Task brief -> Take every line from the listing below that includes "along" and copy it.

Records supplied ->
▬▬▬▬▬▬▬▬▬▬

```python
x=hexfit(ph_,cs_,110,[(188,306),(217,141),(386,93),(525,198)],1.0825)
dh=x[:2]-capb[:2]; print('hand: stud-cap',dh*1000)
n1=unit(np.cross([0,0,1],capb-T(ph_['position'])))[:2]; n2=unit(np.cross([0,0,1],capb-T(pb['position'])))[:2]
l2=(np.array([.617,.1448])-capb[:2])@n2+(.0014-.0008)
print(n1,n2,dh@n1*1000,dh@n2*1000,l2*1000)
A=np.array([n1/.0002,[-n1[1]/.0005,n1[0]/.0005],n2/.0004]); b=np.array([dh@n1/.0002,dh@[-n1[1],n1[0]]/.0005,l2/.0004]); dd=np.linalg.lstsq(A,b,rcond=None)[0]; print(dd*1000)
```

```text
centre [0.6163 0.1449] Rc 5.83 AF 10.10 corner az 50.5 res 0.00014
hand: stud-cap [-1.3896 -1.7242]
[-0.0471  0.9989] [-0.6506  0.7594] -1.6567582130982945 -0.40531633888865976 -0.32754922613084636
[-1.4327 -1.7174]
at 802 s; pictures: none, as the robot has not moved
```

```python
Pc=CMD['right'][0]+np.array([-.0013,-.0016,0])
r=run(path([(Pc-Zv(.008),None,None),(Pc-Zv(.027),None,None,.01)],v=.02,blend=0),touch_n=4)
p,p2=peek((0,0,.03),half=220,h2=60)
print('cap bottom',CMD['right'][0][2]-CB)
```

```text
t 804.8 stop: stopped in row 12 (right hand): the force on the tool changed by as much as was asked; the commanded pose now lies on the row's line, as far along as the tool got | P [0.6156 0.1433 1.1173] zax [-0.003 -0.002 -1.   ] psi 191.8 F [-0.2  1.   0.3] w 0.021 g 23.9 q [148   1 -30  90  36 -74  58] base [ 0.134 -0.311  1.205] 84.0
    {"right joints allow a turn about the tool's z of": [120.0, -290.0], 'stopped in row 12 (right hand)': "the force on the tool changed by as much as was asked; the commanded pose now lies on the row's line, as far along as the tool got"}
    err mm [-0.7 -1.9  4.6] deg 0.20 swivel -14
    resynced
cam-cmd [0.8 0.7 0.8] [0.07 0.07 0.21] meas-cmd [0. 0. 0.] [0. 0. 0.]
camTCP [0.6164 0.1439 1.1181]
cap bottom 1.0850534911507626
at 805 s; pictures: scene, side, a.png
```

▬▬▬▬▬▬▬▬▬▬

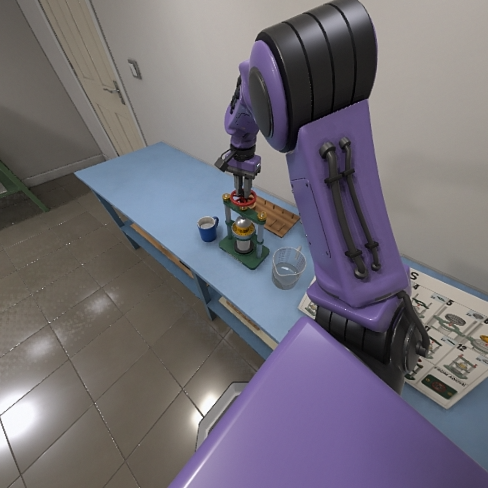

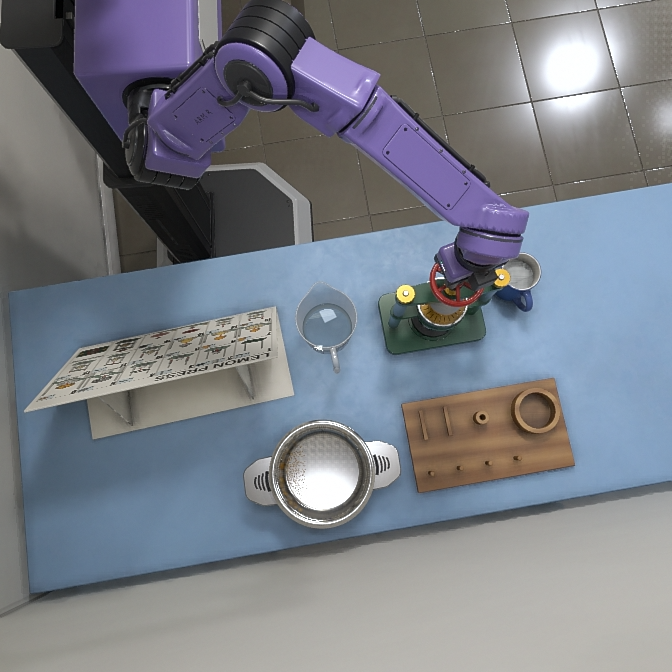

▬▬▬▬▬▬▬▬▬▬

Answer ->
t 804.8 stop: stopped in row 12 (right hand): the force on the tool changed by as much as was asked; the commanded pose now lies on the row's line, as far along as the tool got | P [0.6156 0.1433 1.1173] zax [-0.003 -0.002 -1.   ] psi 191.8 F [-0.2  1.   0.3] w 0.021 g 23.9 q [148   1 -30  90  36 -74  58] base [ 0.134 -0.311  1.205] 84.0
    {"right joints allow a turn about the tool's z of": [120.0, -290.0], 'stopped in row 12 (right hand)': "the force on the tool changed by as much as was asked; the commanded pose now lies on the row's line, as far along as the tool got"}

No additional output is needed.